6 financial mistakes to avoid in 2025
The contents provided on this page are for informational purposes only and do not constitute financial advice. Consider your personal circumstances and objectives before making any financial decisions.
The start of a new year is often a time for fresh goals and plans, but it’s also a chance to reflect on past financial missteps. Many people fall into the same traps year after year, which can set them back in achieving their financial dreams.
To help you stay money smart, let’s look at six common financial mistakes and how you can avoid them to stay on track!
1. Not tracking your spending
Failing to track your expenses is one of the quickest ways to lose control of your finances. Without a clear understanding of where your money is going, it becomes very easy, very quickly, to overspend or neglect important financial priorities.
How to avoid it
- Use budgeting tools
Apps like Beforepay can link to your bank accounts and categorise your spending automatically, giving you an easy view on where you’re spending. - Adopt the envelope system
You can try this to allocate cash to different spending categories. For some, physically seeing how much you have left can help them stay on track. - Set spending limits
Try assigning a monthly cap to your non-essential expenses, like dining out, to help you prevent overspending.
2. Ignoring debt
Debt, when ignored, can snowball into a larger problem due to accumulating interest and fees. Instead of pushing it to the back burner, being mindful and aware of your outstanding debts can help you avoid financial stress and financial strain.
How to avoid it
- Prioritise high-interest debt
Focus on paying off credit card balances and personal loans first, as they typically have the highest interest rates. - Consider debt consolidation
Combining multiple debts into one loan with a lower interest rate could help make your repayments more manageable. - Opt for safe borrowing alternatives
Alternative lending options like the online Pay Advance with Beforepay can help you with short-term assistance while avoiding the risk of late fees and payments, high interest rates and revolving debt traps.
3. Overspending on holidays and events
While holidays and special events are meant to be enjoyed, it’s easy to go overboard with spending during these times.

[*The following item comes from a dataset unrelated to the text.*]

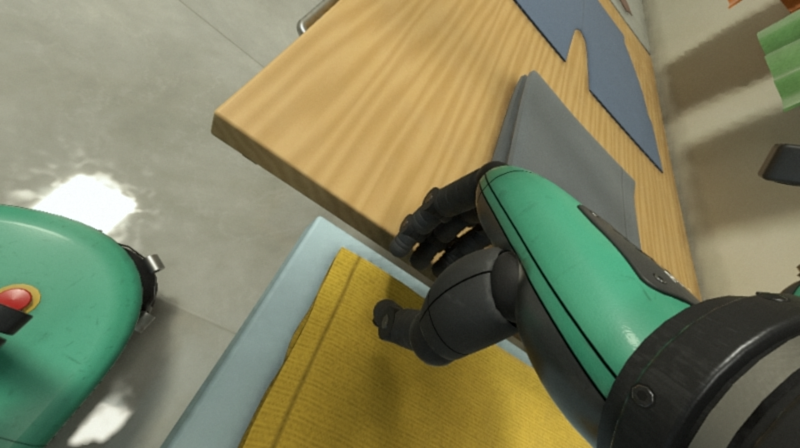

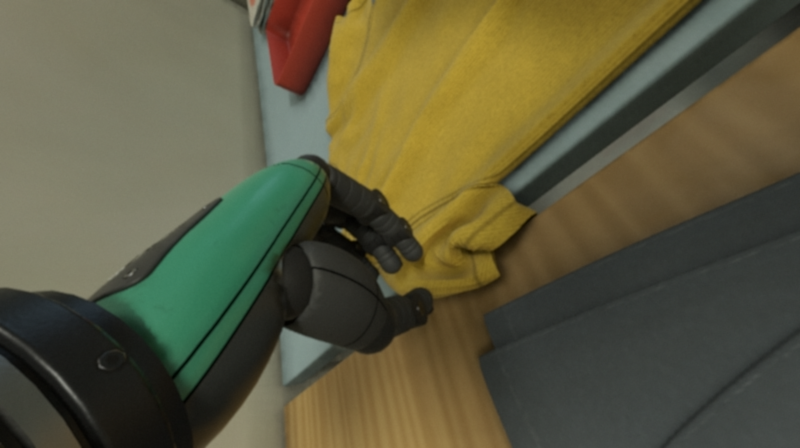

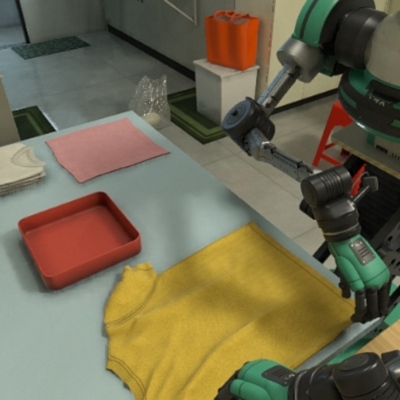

Managing your spending on holidays and events can save you the financial regrets later, keeping your expenses within your means and protecting you from accruing unnecessary debt.
How to avoid it
- Set a budget in advance
Use budgeting spreadsheets or tools like Beforepay’s free in-app budgeting tool. Allocate a specific amount for gifts, travel, and entertainment and stick to it. - DIY where possible
Homemade gifts or potluck dinners can save money without compromising the joy of the occasion. - Use rewards points
If you’ve accumulated loyalty points from your credit card or other programs, consider redeeming them to offset holiday costs.
4. Not saving for emergencies
Life is unpredictable, and unexpected expenses like car repairs, medical bills, or job loss can occur at any time. Having an emergency fund can help you avoid turning to debt to cover your costs in these situations, and reduce any additional stress.
How to avoid it
- Start small
You could start with $1,000 as an initial emergency fund goal, then work towards 3-6 months’ worth of living expenses. - Automate savings
Set up a recurring transfer to a high-interest savings account dedicated to emergencies. - Cut back temporarily
Identify areas where you can reduce spending to build your fund faster, like reducing subscriptions or dining out less.

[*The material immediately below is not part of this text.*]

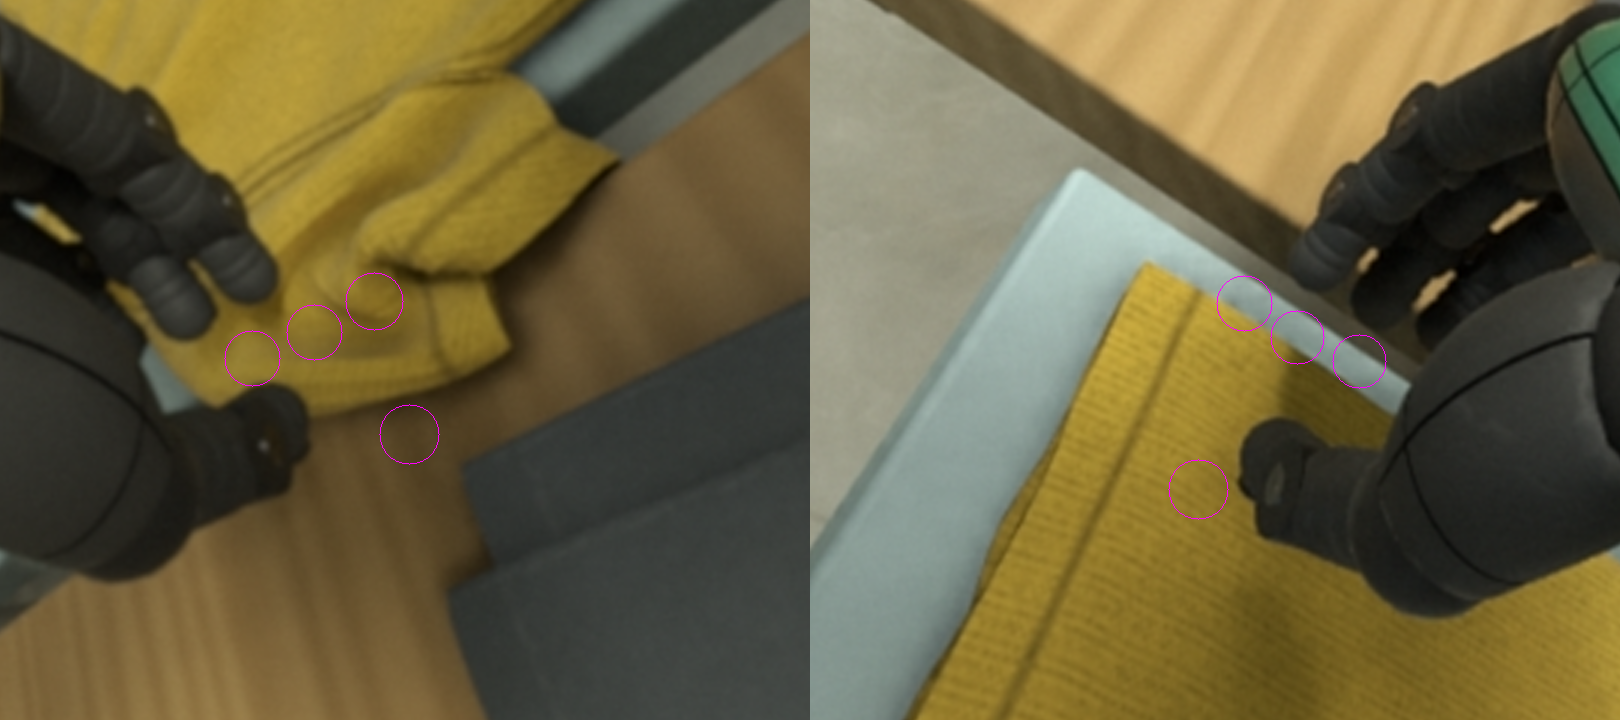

Read more on Why you should think about saving money for an emergency fund for more practical strategies on building your emergency fund. Or consider Beforepay Pay Advance for emergency 24/7 loans.
5. Falling victim to lifestyle inflation
Lifestyle inflation happens when your spending increases as your income rises. It’s natural to want to enjoy the money you’ve worked hard for, but being mindful of this so you can keep your spending under control can help you stay on track to achieving your long-term financial goals.
How to avoid it
- Save raises and bonuses
Instead of increasing your spending, you could direct extra income towards savings or investments. - Review recurring expenses
Periodically evaluate your subscriptions and memberships to ensure they’re still valuable. - Focus on values
Spend on what truly matters to you rather than following trends or keeping up with others.
6. Forgetting to plan for the future
Planning your finances for the future can help you prepare for major life events like retirement, buying a home, or funding your children’s education. You don’t have to have everything figured out now, but starting with small changes, and doing these consistently, can set you up for success later.
How to avoid it
- Contribute to superannuation
Take advantage of employer contributions and consider voluntary top-ups. - Set clear financial goals
Define what you want to achieve and create a plan to reach those milestones. - Seek professional advice
A financial planner can help you identify opportunities to grow your wealth and prepare for the future.
Avoiding common financial mistakes requires awareness, planning, and consistency. By tracking your spending, tackling debt, budgeting for holidays, building an emergency fund, resisting lifestyle inflation, and planning for the future, you can set yourself up for a financially healthier year. Small steps can lead to big improvements—start today!